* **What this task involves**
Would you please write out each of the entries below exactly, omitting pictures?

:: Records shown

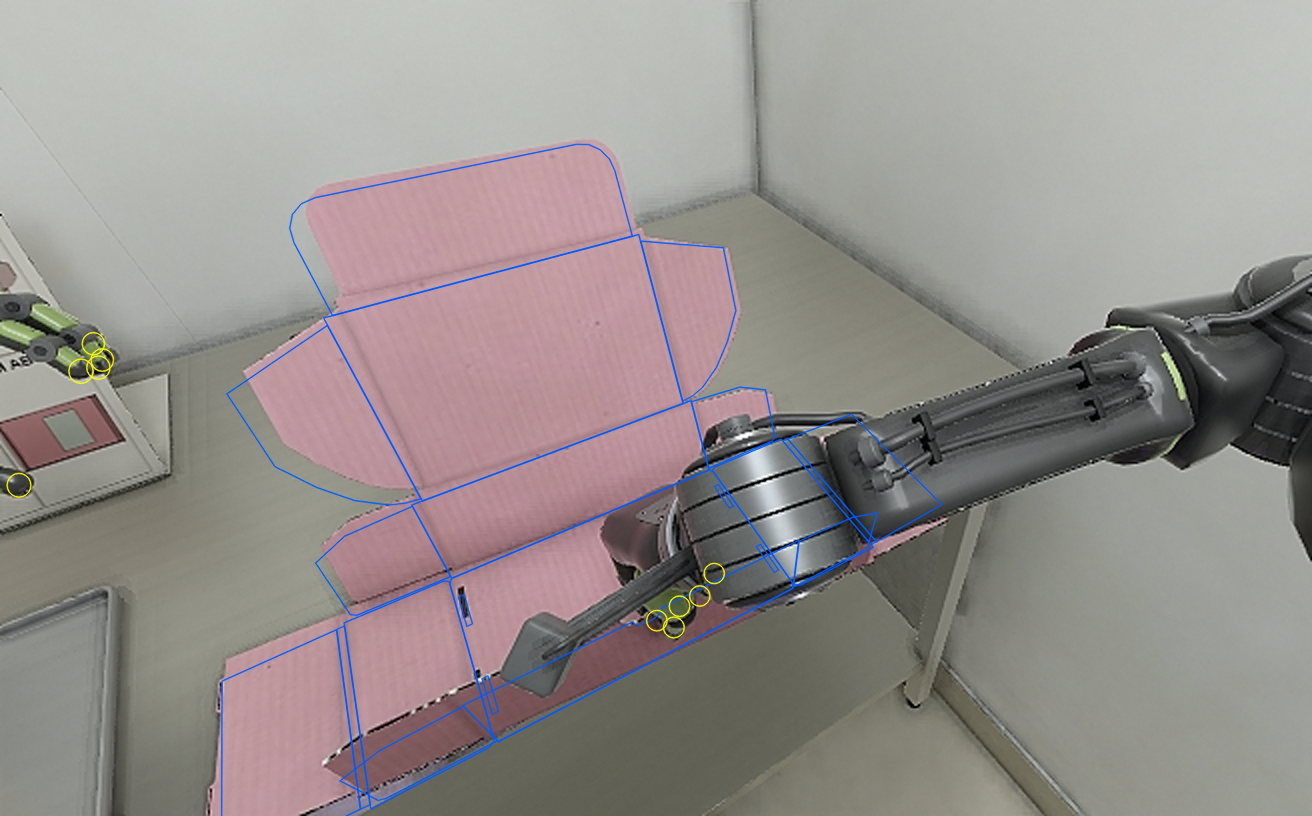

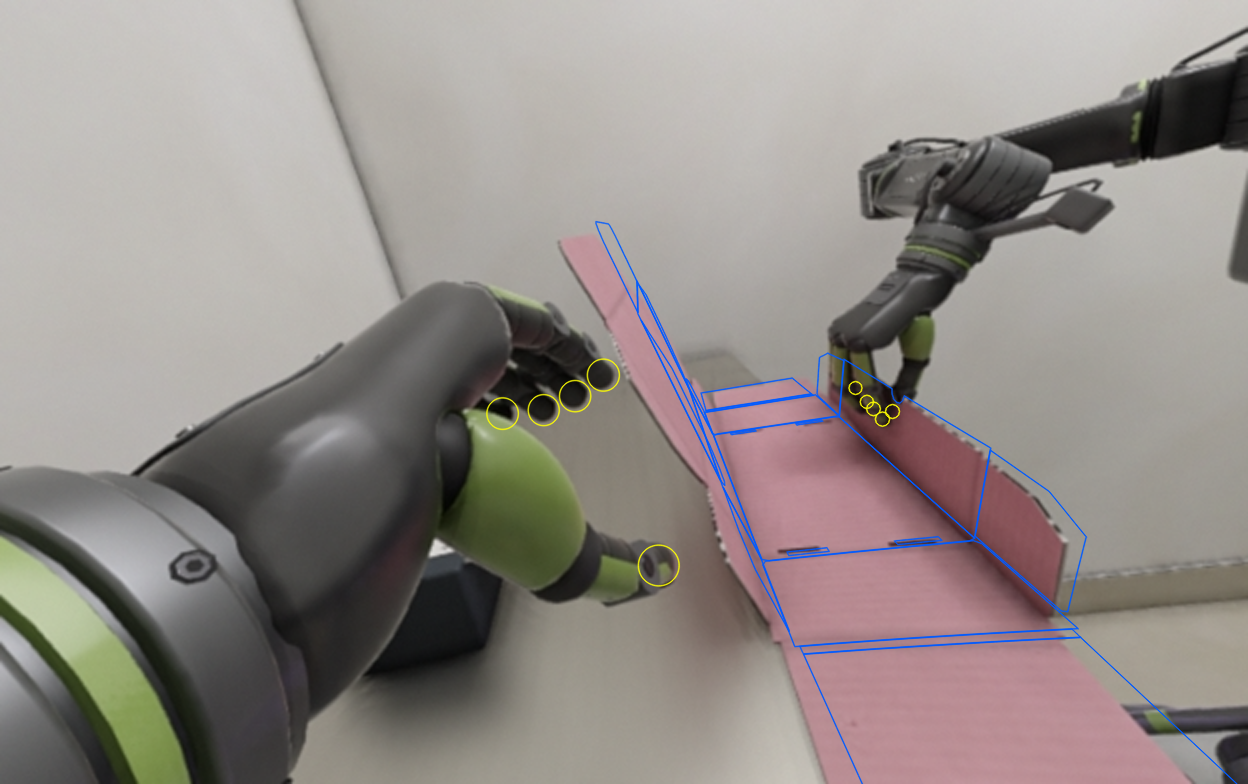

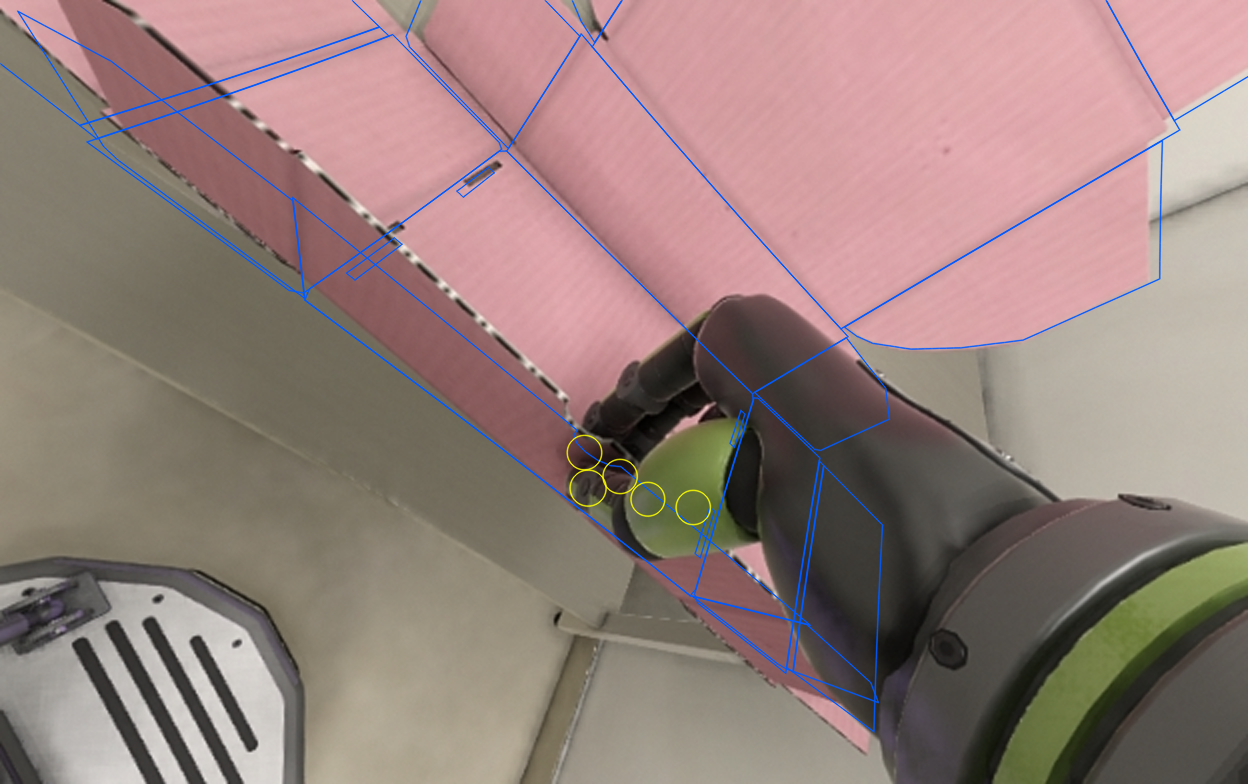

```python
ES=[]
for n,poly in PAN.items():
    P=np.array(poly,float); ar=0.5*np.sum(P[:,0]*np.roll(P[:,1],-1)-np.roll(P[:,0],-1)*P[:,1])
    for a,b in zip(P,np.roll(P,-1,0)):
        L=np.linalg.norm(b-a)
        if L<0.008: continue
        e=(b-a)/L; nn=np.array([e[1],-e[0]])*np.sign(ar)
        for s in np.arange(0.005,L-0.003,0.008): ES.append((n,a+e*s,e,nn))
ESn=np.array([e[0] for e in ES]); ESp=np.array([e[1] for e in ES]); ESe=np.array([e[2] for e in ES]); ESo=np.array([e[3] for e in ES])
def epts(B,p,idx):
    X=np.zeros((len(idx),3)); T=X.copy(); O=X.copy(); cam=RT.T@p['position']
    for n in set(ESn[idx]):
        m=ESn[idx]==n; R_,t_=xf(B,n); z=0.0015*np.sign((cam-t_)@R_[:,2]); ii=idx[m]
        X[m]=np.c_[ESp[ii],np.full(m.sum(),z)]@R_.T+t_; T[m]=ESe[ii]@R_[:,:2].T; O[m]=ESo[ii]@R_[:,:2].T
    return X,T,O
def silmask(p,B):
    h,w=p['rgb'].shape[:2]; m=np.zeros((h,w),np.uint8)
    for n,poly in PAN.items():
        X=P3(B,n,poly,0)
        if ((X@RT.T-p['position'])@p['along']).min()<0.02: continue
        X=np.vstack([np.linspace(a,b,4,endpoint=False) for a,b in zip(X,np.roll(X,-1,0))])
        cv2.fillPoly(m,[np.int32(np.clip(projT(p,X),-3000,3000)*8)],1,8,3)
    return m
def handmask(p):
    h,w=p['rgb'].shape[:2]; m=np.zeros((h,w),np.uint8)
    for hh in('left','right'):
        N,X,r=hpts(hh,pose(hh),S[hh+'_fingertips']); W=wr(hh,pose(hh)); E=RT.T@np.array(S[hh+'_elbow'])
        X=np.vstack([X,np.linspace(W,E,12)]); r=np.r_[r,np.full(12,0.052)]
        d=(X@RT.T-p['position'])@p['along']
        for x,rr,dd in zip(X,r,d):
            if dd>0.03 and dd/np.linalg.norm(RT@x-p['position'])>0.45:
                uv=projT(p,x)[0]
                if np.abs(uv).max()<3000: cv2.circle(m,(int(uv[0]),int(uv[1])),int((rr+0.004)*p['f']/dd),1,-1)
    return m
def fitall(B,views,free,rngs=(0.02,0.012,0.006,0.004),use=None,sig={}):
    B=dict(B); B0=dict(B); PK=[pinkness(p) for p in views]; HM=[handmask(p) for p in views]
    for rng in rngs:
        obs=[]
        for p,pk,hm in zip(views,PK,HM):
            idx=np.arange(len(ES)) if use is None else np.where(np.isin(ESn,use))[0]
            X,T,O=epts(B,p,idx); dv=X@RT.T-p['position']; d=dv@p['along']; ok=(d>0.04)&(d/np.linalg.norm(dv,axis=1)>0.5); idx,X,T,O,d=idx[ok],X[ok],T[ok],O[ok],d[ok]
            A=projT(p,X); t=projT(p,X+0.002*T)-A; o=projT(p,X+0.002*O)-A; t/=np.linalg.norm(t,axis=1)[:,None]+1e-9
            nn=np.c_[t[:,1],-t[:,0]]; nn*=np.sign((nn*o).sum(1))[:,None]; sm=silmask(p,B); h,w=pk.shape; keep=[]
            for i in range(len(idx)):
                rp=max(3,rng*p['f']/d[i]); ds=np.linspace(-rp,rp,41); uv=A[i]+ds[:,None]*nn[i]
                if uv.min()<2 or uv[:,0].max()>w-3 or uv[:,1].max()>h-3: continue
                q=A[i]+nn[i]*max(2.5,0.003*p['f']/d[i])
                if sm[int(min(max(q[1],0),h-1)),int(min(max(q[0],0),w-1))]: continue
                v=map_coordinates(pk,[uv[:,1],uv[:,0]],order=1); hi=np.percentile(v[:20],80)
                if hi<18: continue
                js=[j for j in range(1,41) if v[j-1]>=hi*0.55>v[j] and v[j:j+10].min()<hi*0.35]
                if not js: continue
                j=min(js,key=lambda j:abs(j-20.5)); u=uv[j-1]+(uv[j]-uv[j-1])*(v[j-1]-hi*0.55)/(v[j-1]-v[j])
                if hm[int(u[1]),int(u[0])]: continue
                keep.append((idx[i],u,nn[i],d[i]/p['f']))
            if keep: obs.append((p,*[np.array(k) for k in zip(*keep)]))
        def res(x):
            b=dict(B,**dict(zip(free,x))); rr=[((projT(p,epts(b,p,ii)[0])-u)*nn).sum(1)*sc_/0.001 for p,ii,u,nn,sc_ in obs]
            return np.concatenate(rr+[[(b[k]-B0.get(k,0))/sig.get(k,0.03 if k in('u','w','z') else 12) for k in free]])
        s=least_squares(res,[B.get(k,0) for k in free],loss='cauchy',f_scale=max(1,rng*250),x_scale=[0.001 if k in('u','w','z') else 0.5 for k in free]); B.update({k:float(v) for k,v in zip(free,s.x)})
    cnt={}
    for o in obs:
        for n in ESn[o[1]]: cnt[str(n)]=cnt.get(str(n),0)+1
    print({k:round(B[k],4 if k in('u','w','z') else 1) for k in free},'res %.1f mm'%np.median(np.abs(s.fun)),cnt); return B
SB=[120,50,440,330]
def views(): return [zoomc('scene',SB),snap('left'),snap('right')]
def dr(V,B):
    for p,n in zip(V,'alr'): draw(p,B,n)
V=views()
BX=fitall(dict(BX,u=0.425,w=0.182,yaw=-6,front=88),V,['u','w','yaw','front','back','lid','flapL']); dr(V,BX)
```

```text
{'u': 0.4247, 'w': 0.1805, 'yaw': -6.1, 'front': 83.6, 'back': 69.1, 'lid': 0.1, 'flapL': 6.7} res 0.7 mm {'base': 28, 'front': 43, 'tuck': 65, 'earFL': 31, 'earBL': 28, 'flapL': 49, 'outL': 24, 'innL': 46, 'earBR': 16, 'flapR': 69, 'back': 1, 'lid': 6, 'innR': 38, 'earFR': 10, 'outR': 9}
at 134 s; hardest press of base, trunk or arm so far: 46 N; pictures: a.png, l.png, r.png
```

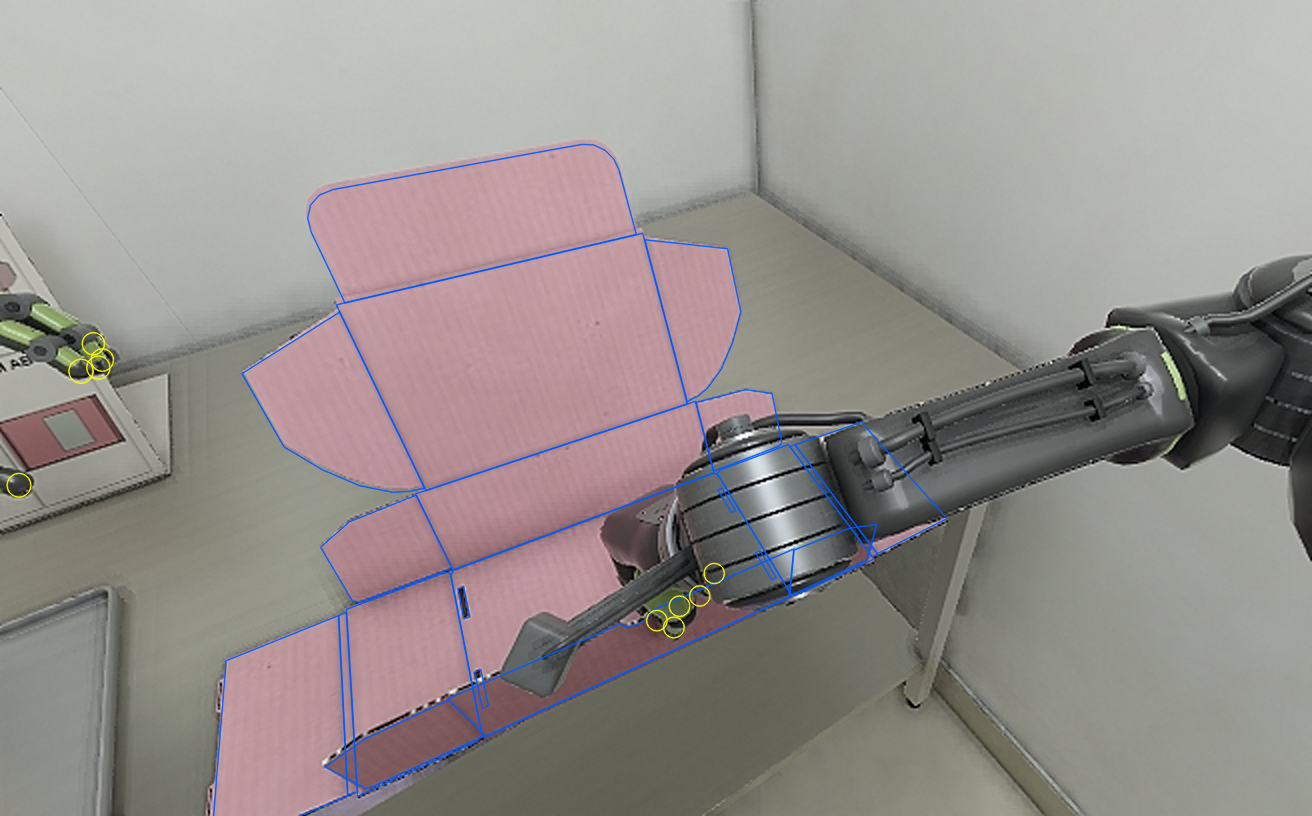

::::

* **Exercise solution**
```python
ES=[]
for n,poly in PAN.items():
    P=np.array(poly,float); ar=0.5*np.sum(P[:,0]*np.roll(P[:,1],-1)-np.roll(P[:,0],-1)*P[:,1])
    for a,b in zip(P,np.roll(P,-1,0)):
        L=np.linalg.norm(b-a)
        if L<0.008: continue
        e=(b-a)/L; nn=np.array([e[1],-e[0]])*np.sign(ar)
        for s in np.arange(0.005,L-0.003,0.008): ES.append((n,a+e*s,e,nn))
ESn=np.array([e[0] for e in ES]); ESp=np.array([e[1] for e in ES]); ESe=np.array([e[2] for e in ES]); ESo=np.array([e[3] for e in ES])
def epts(B,p,idx):
    X=np.zeros((len(idx),3)); T=X.copy(); O=X.copy(); cam=RT.T@p['position']
    for n in set(ESn[idx]):
        m=ESn[idx]==n; R_,t_=xf(B,n); z=0.0015*np.sign((cam-t_)@R_[:,2]); ii=idx[m]
        X[m]=np.c_[ESp[ii],np.full(m.sum(),z)]@R_.T+t_; T[m]=ESe[ii]@R_[:,:2].T; O[m]=ESo[ii]@R_[:,:2].T
    return X,T,O
def silmask(p,B):
    h,w=p['rgb'].shape[:2]; m=np.zeros((h,w),np.uint8)
    for n,poly in PAN.items():
        X=P3(B,n,poly,0)
        if ((X@RT.T-p['position'])@p['along']).min()<0.02: continue
        X=np.vstack([np.linspace(a,b,4,endpoint=False) for a,b in zip(X,np.roll(X,-1,0))])
        cv2.fillPoly(m,[np.int32(np.clip(projT(p,X),-3000,3000)*8)],1,8,3)
    return m
def handmask(p):
    h,w=p['rgb'].shape[:2]; m=np.zeros((h,w),np.uint8)
    for hh in('left','right'):
        N,X,r=hpts(hh,pose(hh),S[hh+'_fingertips']); W=wr(hh,pose(hh)); E=RT.T@np.array(S[hh+'_elbow'])
        X=np.vstack([X,np.linspace(W,E,12)]); r=np.r_[r,np.full(12,0.052)]
        d=(X@RT.T-p['position'])@p['along']
        for x,rr,dd in zip(X,r,d):
            if dd>0.03 and dd/np.linalg.norm(RT@x-p['position'])>0.45:
                uv=projT(p,x)[0]
                if np.abs(uv).max()<3000: cv2.circle(m,(int(uv[0]),int(uv[1])),int((rr+0.004)*p['f']/dd),1,-1)
    return m
def fitall(B,views,free,rngs=(0.02,0.012,0.006,0.004),use=None,sig={}):
    B=dict(B); B0=dict(B); PK=[pinkness(p) for p in views]; HM=[handmask(p) for p in views]
    for rng in rngs:
        obs=[]
        for p,pk,hm in zip(views,PK,HM):
            idx=np.arange(len(ES)) if use is None else np.where(np.isin(ESn,use))[0]
            X,T,O=epts(B,p,idx); dv=X@RT.T-p['position']; d=dv@p['along']; ok=(d>0.04)&(d/np.linalg.norm(dv,axis=1)>0.5); idx,X,T,O,d=idx[ok],X[ok],T[ok],O[ok],d[ok]
            A=projT(p,X); t=projT(p,X+0.002*T)-A; o=projT(p,X+0.002*O)-A; t/=np.linalg.norm(t,axis=1)[:,None]+1e-9
            nn=np.c_[t[:,1],-t[:,0]]; nn*=np.sign((nn*o).sum(1))[:,None]; sm=silmask(p,B); h,w=pk.shape; keep=[]
            for i in range(len(idx)):
                rp=max(3,rng*p['f']/d[i]); ds=np.linspace(-rp,rp,41); uv=A[i]+ds[:,None]*nn[i]
                if uv.min()<2 or uv[:,0].max()>w-3 or uv[:,1].max()>h-3: continue
                q=A[i]+nn[i]*max(2.5,0.003*p['f']/d[i])
                if sm[int(min(max(q[1],0),h-1)),int(min(max(q[0],0),w-1))]: continue
                v=map_coordinates(pk,[uv[:,1],uv[:,0]],order=1); hi=np.percentile(v[:20],80)
                if hi<18: continue
                js=[j for j in range(1,41) if v[j-1]>=hi*0.55>v[j] and v[j:j+10].min()<hi*0.35]
                if not js: continue
                j=min(js,key=lambda j:abs(j-20.5)); u=uv[j-1]+(uv[j]-uv[j-1])*(v[j-1]-hi*0.55)/(v[j-1]-v[j])
                if hm[int(u[1]),int(u[0])]: continue
                keep.append((idx[i],u,nn[i],d[i]/p['f']))
            if keep: obs.append((p,*[np.array(k) for k in zip(*keep)]))
        def res(x):
            b=dict(B,**dict(zip(free,x))); rr=[((projT(p,epts(b,p,ii)[0])-u)*nn).sum(1)*sc_/0.001 for p,ii,u,nn,sc_ in obs]
            return np.concatenate(rr+[[(b[k]-B0.get(k,0))/sig.get(k,0.03 if k in('u','w','z') else 12) for k in free]])
        s=least_squares(res,[B.get(k,0) for k in free],loss='cauchy',f_scale=max(1,rng*250),x_scale=[0.001 if k in('u','w','z') else 0.5 for k in free]); B.update({k:float(v) for k,v in zip(free,s.x)})
    cnt={}
    for o in obs:
        for n in ESn[o[1]]: cnt[str(n)]=cnt.get(str(n),0)+1
    print({k:round(B[k],4 if k in('u','w','z') else 1) for k in free},'res %.1f mm'%np.median(np.abs(s.fun)),cnt); return B
SB=[120,50,440,330]
def views(): return [zoomc('scene',SB),snap('left'),snap('right')]
def dr(V,B):
    for p,n in zip(V,'alr'): draw(p,B,n)
V=views()
BX=fitall(dict(BX,u=0.425,w=0.182,yaw=-6,front=88),V,['u','w','yaw','front','back','lid','flapL']); dr(V,BX)
```

```text
{'u': 0.4247, 'w': 0.1805, 'yaw': -6.1, 'front': 83.6, 'back': 69.1, 'lid': 0.1, 'flapL': 6.7} res 0.7 mm {'base': 28, 'front': 43, 'tuck': 65, 'earFL': 31, 'earBL': 28, 'flapL': 49, 'outL': 24, 'innL': 46, 'earBR': 16, 'flapR': 69, 'back': 1, 'lid': 6, 'innR': 38, 'earFR': 10, 'outR': 9}
at 134 s; hardest press of base, trunk or arm so far: 46 N; pictures: a.png, l.png, r.png
```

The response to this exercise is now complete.